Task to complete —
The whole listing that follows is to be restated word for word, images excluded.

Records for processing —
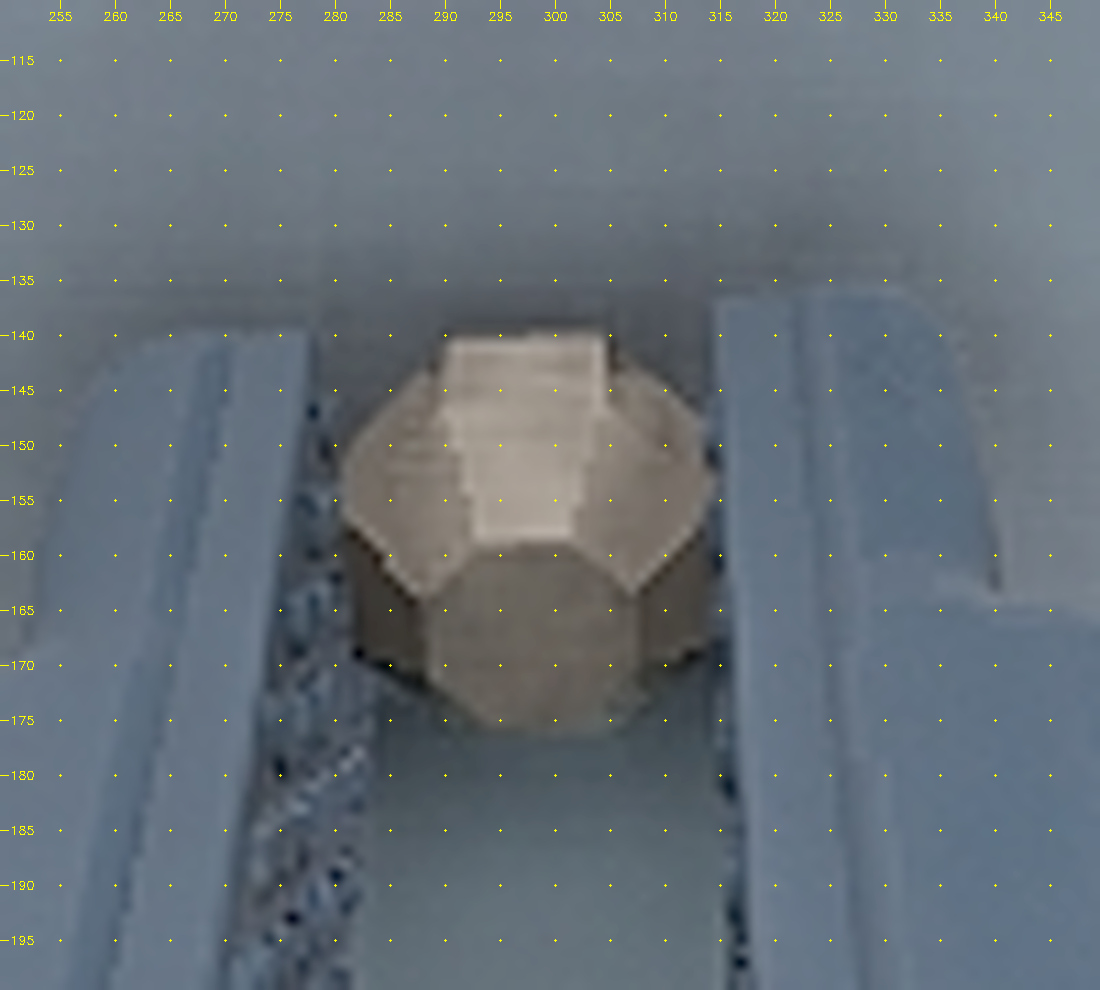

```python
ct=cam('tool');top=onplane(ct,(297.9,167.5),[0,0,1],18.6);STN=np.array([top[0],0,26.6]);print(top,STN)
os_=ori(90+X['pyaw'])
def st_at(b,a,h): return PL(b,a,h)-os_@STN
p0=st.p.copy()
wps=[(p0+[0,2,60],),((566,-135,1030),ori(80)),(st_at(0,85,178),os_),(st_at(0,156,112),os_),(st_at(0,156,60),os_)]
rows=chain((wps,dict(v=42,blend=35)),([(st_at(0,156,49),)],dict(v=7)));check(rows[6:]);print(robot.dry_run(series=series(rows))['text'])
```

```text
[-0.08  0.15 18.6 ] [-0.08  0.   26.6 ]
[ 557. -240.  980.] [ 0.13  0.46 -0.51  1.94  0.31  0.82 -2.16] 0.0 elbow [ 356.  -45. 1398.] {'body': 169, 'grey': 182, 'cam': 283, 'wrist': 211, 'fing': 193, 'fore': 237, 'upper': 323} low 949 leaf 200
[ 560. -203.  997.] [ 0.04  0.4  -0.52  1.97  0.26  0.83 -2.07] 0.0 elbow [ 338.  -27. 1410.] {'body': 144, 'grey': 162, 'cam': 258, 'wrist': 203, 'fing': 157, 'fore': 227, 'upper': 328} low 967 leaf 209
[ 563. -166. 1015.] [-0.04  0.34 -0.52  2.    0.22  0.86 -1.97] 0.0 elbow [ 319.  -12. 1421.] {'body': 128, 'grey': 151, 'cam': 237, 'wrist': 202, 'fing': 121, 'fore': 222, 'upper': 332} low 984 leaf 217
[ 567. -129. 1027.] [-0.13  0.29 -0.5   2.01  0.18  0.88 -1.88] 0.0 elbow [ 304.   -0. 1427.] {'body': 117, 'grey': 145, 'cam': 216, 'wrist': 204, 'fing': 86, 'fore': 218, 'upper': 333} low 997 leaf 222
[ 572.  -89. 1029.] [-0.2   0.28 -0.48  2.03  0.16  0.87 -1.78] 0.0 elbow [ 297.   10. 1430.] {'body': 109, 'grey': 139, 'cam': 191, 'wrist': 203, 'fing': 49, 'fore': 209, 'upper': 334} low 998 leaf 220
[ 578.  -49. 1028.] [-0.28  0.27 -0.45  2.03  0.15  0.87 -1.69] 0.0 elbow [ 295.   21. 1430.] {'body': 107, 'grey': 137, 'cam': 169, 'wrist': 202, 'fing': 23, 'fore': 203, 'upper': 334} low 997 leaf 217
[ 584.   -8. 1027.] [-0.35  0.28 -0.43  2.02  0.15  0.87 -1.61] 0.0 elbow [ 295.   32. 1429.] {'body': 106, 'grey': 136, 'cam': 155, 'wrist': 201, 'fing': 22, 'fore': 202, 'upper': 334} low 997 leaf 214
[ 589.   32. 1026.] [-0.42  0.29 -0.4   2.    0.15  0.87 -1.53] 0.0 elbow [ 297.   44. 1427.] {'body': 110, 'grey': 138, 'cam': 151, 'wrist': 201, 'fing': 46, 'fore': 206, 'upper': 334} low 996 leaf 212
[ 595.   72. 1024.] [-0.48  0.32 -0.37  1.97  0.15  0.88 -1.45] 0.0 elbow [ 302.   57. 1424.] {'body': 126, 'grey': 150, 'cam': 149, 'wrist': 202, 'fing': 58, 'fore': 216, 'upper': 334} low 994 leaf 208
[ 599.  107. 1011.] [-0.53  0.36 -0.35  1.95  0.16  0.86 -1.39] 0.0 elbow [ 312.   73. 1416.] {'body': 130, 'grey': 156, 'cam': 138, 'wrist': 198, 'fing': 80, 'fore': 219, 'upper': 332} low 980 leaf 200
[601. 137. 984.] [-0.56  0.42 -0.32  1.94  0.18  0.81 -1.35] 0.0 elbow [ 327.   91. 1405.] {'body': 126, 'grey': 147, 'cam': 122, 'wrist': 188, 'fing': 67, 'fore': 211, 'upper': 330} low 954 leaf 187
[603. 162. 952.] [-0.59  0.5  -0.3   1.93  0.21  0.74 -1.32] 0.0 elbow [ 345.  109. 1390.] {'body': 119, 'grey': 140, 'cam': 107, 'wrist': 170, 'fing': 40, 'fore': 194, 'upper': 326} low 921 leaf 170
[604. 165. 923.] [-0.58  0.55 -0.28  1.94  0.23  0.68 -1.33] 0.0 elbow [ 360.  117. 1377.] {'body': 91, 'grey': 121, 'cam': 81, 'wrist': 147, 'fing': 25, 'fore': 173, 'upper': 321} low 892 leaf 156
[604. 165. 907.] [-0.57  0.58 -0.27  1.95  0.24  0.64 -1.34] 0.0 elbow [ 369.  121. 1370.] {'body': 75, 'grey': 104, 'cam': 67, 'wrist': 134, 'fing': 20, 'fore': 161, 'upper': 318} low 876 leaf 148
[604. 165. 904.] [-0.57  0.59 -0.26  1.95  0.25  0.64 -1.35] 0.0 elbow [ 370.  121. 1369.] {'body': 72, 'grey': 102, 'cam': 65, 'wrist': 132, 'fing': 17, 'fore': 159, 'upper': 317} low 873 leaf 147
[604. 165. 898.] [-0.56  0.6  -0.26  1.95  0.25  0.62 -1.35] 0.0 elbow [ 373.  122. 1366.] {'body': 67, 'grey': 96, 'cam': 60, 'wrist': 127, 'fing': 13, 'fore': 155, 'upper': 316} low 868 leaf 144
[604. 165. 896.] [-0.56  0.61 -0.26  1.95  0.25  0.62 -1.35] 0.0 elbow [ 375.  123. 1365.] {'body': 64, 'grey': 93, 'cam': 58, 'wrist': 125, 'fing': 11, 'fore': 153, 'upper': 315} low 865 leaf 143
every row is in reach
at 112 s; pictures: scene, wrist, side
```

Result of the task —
```python
ct=cam('tool');top=onplane(ct,(297.9,167.5),[0,0,1],18.6);STN=np.array([top[0],0,26.6]);print(top,STN)
os_=ori(90+X['pyaw'])
def st_at(b,a,h): return PL(b,a,h)-os_@STN
p0=st.p.copy()
wps=[(p0+[0,2,60],),((566,-135,1030),ori(80)),(st_at(0,85,178),os_),(st_at(0,156,112),os_),(st_at(0,156,60),os_)]
rows=chain((wps,dict(v=42,blend=35)),([(st_at(0,156,49),)],dict(v=7)));check(rows[6:]);print(robot.dry_run(series=series(rows))['text'])
```

```text
[-0.08  0.15 18.6 ] [-0.08  0.   26.6 ]
[ 557. -240.  980.] [ 0.13  0.46 -0.51  1.94  0.31  0.82 -2.16] 0.0 elbow [ 356.  -45. 1398.] {'body': 169, 'grey': 182, 'cam': 283, 'wrist': 211, 'fing': 193, 'fore': 237, 'upper': 323} low 949 leaf 200
[ 560. -203.  997.] [ 0.04  0.4  -0.52  1.97  0.26  0.83 -2.07] 0.0 elbow [ 338.  -27. 1410.] {'body': 144, 'grey': 162, 'cam': 258, 'wrist': 203, 'fing': 157, 'fore': 227, 'upper': 328} low 967 leaf 209
[ 563. -166. 1015.] [-0.04  0.34 -0.52  2.    0.22  0.86 -1.97] 0.0 elbow [ 319.  -12. 1421.] {'body': 128, 'grey': 151, 'cam': 237, 'wrist': 202, 'fing': 121, 'fore': 222, 'upper': 332} low 984 leaf 217
[ 567. -129. 1027.] [-0.13  0.29 -0.5   2.01  0.18  0.88 -1.88] 0.0 elbow [ 304.   -0. 1427.] {'body': 117, 'grey': 145, 'cam': 216, 'wrist': 204, 'fing': 86, 'fore': 218, 'upper': 333} low 997 leaf 222
[ 572.  -89. 1029.] [-0.2   0.28 -0.48  2.03  0.16  0.87 -1.78] 0.0 elbow [ 297.   10. 1430.] {'body': 109, 'grey': 139, 'cam': 191, 'wrist': 203, 'fing': 49, 'fore': 209, 'upper': 334} low 998 leaf 220
[ 578.  -49. 1028.] [-0.28  0.27 -0.45  2.03  0.15  0.87 -1.69] 0.0 elbow [ 295.   21. 1430.] {'body': 107, 'grey': 137, 'cam': 169, 'wrist': 202, 'fing': 23, 'fore': 203, 'upper': 334} low 997 leaf 217
[ 584.   -8. 1027.] [-0.35  0.28 -0.43  2.02  0.15  0.87 -1.61] 0.0 elbow [ 295.   32. 1429.] {'body': 106, 'grey': 136, 'cam': 155, 'wrist': 201, 'fing': 22, 'fore': 202, 'upper': 334} low 997 leaf 214
[ 589.   32. 1026.] [-0.42  0.29 -0.4   2.    0.15  0.87 -1.53] 0.0 elbow [ 297.   44. 1427.] {'body': 110, 'grey': 138, 'cam': 151, 'wrist': 201, 'fing': 46, 'fore': 206, 'upper': 334} low 996 leaf 212
[ 595.   72. 1024.] [-0.48  0.32 -0.37  1.97  0.15  0.88 -1.45] 0.0 elbow [ 302.   57. 1424.] {'body': 126, 'grey': 150, 'cam': 149, 'wrist': 202, 'fing': 58, 'fore': 216, 'upper': 334} low 994 leaf 208
[ 599.  107. 1011.] [-0.53  0.36 -0.35  1.95  0.16  0.86 -1.39] 0.0 elbow [ 312.   73. 1416.] {'body': 130, 'grey': 156, 'cam': 138, 'wrist': 198, 'fing': 80, 'fore': 219, 'upper': 332} low 980 leaf 200
[601. 137. 984.] [-0.56  0.42 -0.32  1.94  0.18  0.81 -1.35] 0.0 elbow [ 327.   91. 1405.] {'body': 126, 'grey': 147, 'cam': 122, 'wrist': 188, 'fing': 67, 'fore': 211, 'upper': 330} low 954 leaf 187
[603. 162. 952.] [-0.59  0.5  -0.3   1.93  0.21  0.74 -1.32] 0.0 elbow [ 345.  109. 1390.] {'body': 119, 'grey': 140, 'cam': 107, 'wrist': 170, 'fing': 40, 'fore': 194, 'upper': 326} low 921 leaf 170
[604. 165. 923.] [-0.58  0.55 -0.28  1.94  0.23  0.68 -1.33] 0.0 elbow [ 360.  117. 1377.] {'body': 91, 'grey': 121, 'cam': 81, 'wrist': 147, 'fing': 25, 'fore': 173, 'upper': 321} low 892 leaf 156
[604. 165. 907.] [-0.57  0.58 -0.27  1.95  0.24  0.64 -1.34] 0.0 elbow [ 369.  121. 1370.] {'body': 75, 'grey': 104, 'cam': 67, 'wrist': 134, 'fing': 20, 'fore': 161, 'upper': 318} low 876 leaf 148
[604. 165. 904.] [-0.57  0.59 -0.26  1.95  0.25  0.64 -1.35] 0.0 elbow [ 370.  121. 1369.] {'body': 72, 'grey': 102, 'cam': 65, 'wrist': 132, 'fing': 17, 'fore': 159, 'upper': 317} low 873 leaf 147
[604. 165. 898.] [-0.56  0.6  -0.26  1.95  0.25  0.62 -1.35] 0.0 elbow [ 373.  122. 1366.] {'body': 67, 'grey': 96, 'cam': 60, 'wrist': 127, 'fing': 13, 'fore': 155, 'upper': 316} low 868 leaf 144
[604. 165. 896.] [-0.56  0.61 -0.26  1.95  0.25  0.62 -1.35] 0.0 elbow [ 375.  123. 1365.] {'body': 64, 'grey': 93, 'cam': 58, 'wrist': 125, 'fing': 11, 'fore': 153, 'upper': 315} low 865 leaf 143
every row is in reach
at 112 s; pictures: scene, wrist, side
```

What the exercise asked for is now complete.